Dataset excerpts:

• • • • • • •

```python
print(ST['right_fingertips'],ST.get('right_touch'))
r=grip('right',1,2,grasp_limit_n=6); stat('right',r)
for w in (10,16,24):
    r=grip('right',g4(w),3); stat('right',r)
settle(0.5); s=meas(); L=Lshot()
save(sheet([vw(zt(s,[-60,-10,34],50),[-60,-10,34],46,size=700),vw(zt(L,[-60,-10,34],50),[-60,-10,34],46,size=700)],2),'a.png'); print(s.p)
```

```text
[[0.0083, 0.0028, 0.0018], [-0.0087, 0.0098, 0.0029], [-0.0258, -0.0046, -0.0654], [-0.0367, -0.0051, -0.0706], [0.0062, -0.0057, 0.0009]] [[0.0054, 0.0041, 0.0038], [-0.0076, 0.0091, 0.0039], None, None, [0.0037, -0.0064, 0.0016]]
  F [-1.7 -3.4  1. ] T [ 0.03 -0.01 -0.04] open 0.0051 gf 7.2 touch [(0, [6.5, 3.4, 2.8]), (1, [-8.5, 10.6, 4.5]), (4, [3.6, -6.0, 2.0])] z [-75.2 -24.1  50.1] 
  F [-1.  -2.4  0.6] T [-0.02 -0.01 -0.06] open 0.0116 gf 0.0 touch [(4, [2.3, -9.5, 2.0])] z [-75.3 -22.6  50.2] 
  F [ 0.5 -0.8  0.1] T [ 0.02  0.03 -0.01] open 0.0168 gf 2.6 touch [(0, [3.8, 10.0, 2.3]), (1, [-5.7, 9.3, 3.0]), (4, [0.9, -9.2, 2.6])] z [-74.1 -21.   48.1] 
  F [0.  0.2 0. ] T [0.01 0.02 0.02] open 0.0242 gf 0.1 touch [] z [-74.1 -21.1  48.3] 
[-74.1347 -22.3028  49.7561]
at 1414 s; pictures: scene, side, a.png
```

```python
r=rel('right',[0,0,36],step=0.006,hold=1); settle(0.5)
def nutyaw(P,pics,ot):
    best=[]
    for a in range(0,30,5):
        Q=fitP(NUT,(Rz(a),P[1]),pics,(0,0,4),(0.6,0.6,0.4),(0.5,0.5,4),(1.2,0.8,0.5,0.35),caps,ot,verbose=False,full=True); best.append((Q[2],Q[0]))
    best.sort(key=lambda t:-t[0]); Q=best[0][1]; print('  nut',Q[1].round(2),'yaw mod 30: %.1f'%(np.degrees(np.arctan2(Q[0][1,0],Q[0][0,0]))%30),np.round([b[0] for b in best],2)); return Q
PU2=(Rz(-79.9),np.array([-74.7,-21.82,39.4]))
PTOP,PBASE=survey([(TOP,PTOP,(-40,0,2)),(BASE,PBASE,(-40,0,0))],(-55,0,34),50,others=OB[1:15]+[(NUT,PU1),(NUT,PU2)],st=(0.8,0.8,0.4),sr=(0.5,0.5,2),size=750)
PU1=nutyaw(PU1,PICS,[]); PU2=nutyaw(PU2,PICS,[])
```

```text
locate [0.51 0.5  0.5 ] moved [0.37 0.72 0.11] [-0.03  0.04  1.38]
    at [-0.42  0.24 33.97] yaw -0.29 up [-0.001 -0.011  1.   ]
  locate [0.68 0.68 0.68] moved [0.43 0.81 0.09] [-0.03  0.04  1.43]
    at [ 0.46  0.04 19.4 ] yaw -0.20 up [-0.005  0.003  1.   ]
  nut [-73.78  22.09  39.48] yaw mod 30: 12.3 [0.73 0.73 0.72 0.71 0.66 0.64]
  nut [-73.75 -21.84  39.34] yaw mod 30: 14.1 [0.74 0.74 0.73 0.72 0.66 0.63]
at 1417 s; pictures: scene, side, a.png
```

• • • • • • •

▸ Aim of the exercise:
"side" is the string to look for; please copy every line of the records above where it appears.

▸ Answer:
at 1414 s; pictures: scene, side, a.png
at 1417 s; pictures: scene, side, a.png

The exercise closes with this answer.